But as the years and the decades passed, many now waited impatiently for Haloch to finish the text. The irony of this, as the date of completion drew near, was the apparent lack of interest from either the King or his Loremasters. They were conspicuously absent, sequestering themselves in the King’s city of Valerian, far to the Northeast. It was as though they had withdrawn themselves to a safe distance, waiting for something to happen.

As the day of completion drew near, several of the older scholars began to grow concerned, fearing that the King meant to betray them in some manner. This fear was not unfounded, for some of them had first-hand knowledge of the King’s private obsession with eternal life: namely his own. They began to wonder and worry if the King’s absence and the Book’s completion were somehow linked . . .

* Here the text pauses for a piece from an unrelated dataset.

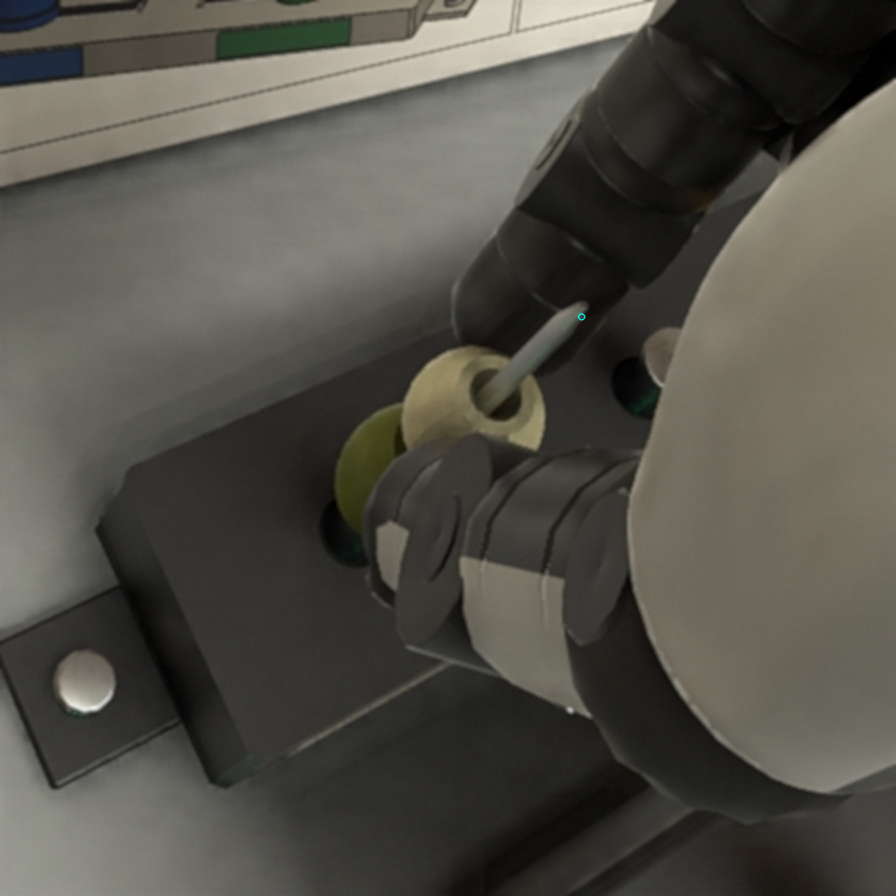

Small-minded fools! They think the world revolves around themselves and their works! The false Adjunct had to suppress a tremor of anger. What the Scholastic community did not know, of course, what had been carefully kept from them from the beginning, was the fact that Haloch had been told to finish the final illustration, which was incomplete. The old Scribe was secretly (so he thought) looking forward to this final piece of work, for in his entire life, he had never been directly involved in the creative process. He saw this as a fitting way to retire, capping the completion of his life’s work. That the groundwork for the illustration was clearly laid out disturbed him not at all. When he was done, his copy would reflect the outcome of the original, had its author seen fit to complete it himself. Then, in his own mind at least, he could pack up his Scribing tools for the last time, and spend his remaining days in retirement collecting his pension.